In summary, this study showed that MS patients have lower visual acuity and contrast sensitivity, thinner GCIPL and RNFL thickness (except in the nasal quadrant), and longer P100 latency compared with healthy individuals. GCIPL and RNFL thinning occurs at 6 and 12 months but does not correlate with disease duration, the number of relapses, and EDSS score. The thinning of GCIPL from 0 to 12 months is more prominent compared with RNFL, and it is shown in the inferonasal, inferior, and inferior temporal quadrant. The thinning of GCIPL and RNFL is worse in SPMS than in RRMS.

5.1. Strength and Limitation

In Indonesia, this is the first longitudinal study of multiple sclerosis in which the data on MS are still scarce. We recruited healthy controls with matching age and sex with the MS group. The optic nerve was evaluated in various parameters to give more comprehensive results. However, our study has potential limitations, including small sample size (which partly due to the rarity of MS itself) and a relatively short follow-up period. Since it is a cohort study, dropout was inevitable. Data regarding disease duration and relapse frequency were obtained through self-reporting which possibly contributed to recall bias. We also did not analyze factors affecting disability, such as the treatments received during the study. Lastly, our study needs further statistical analysis with Generalized Estimating Equations (GEEs) to identify the correlation between disease duration, the number of relapses, EDSS, and the structure and function of the optic nerve.

Data Availability

The data that support the findings of this study are available from the corresponding author upon reasonable request.

Ethical Approval

This study was approved by the Ethics Committee, Faculty of Medicine Universitas Indonesia. All human research procedures were followed in accordance with the ethical standards of the committee responsible for human experimentation (institutional and national) and with the Helsinki Declaration of 1975, as revised in 2013.

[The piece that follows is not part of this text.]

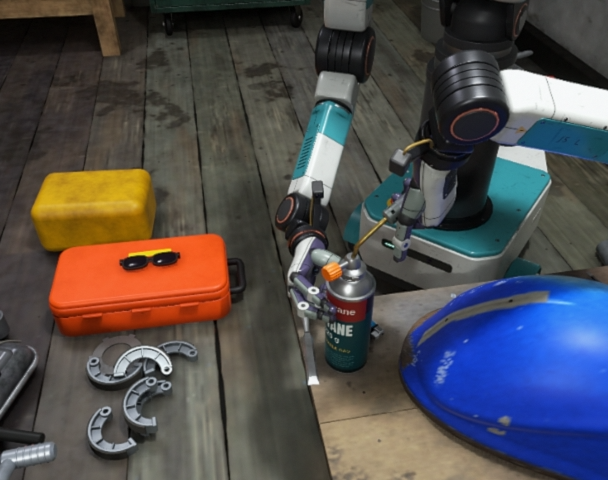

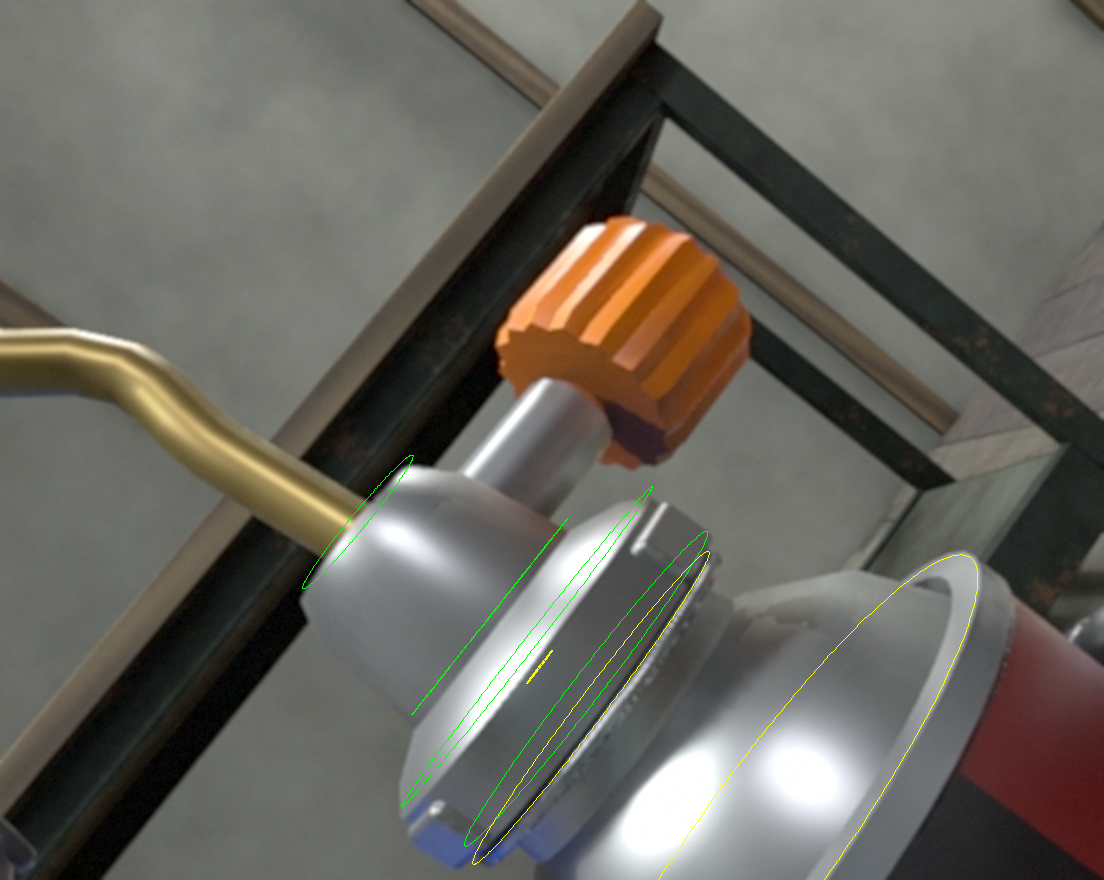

Participants had given written consent before taking part in the study and had the right to refuse to participate without penalty if they wish.

Conflicts of Interest

The authors declare that there are no conflicts of interest regarding the publication of this paper.


The authors would like to thank Yayasan Multipel Sklerosis Indonesia (YMSI) for participating in this study. This study was funded by Hibah PITTA 2018 by DRPM Universitas Indonesia (PITTA/214/FK/2018).